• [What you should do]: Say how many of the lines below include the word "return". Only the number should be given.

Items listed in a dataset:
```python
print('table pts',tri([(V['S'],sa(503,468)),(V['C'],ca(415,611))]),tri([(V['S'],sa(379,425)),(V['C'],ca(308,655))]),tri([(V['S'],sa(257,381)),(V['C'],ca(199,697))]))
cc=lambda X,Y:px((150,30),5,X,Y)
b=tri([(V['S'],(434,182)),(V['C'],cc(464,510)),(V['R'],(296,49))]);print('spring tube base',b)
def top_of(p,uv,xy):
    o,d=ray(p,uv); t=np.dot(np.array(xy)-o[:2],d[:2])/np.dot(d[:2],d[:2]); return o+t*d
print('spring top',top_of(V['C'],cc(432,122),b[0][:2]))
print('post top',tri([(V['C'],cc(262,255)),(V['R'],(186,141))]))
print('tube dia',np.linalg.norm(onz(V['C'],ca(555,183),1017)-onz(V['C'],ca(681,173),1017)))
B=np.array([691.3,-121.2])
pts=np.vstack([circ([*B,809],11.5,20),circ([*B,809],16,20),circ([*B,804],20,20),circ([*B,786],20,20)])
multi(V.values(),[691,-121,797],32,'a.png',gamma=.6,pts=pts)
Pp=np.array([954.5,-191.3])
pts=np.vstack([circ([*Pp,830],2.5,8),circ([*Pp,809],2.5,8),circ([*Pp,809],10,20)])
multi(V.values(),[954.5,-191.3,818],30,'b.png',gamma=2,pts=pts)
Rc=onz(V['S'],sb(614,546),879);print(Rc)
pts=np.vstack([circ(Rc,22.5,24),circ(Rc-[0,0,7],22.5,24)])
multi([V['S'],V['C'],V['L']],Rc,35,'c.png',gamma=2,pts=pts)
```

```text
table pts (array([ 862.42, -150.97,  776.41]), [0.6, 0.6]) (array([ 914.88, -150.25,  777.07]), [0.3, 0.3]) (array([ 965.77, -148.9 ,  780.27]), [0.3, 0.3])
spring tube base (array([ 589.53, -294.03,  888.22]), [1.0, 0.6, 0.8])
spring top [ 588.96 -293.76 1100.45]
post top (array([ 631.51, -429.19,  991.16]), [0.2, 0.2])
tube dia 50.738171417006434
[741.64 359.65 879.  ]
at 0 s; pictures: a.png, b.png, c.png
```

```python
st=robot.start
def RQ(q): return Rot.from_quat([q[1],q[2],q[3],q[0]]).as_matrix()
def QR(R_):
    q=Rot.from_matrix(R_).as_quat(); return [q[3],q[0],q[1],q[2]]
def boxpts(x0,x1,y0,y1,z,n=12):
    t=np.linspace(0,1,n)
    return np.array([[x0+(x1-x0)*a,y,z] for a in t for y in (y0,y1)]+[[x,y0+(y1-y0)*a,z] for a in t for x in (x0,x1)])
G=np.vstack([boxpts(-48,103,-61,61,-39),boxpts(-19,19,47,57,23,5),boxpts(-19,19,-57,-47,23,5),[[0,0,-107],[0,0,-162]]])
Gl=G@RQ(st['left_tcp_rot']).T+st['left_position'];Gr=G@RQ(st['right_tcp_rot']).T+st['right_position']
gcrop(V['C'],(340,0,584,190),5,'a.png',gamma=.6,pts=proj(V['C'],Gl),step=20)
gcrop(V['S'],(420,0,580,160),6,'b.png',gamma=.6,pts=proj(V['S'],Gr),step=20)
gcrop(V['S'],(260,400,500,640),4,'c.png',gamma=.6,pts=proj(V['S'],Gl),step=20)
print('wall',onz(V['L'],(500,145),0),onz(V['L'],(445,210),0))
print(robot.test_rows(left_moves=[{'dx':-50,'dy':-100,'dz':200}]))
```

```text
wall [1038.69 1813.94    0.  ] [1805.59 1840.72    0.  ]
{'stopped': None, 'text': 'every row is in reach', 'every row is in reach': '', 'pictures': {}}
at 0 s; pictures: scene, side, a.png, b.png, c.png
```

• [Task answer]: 4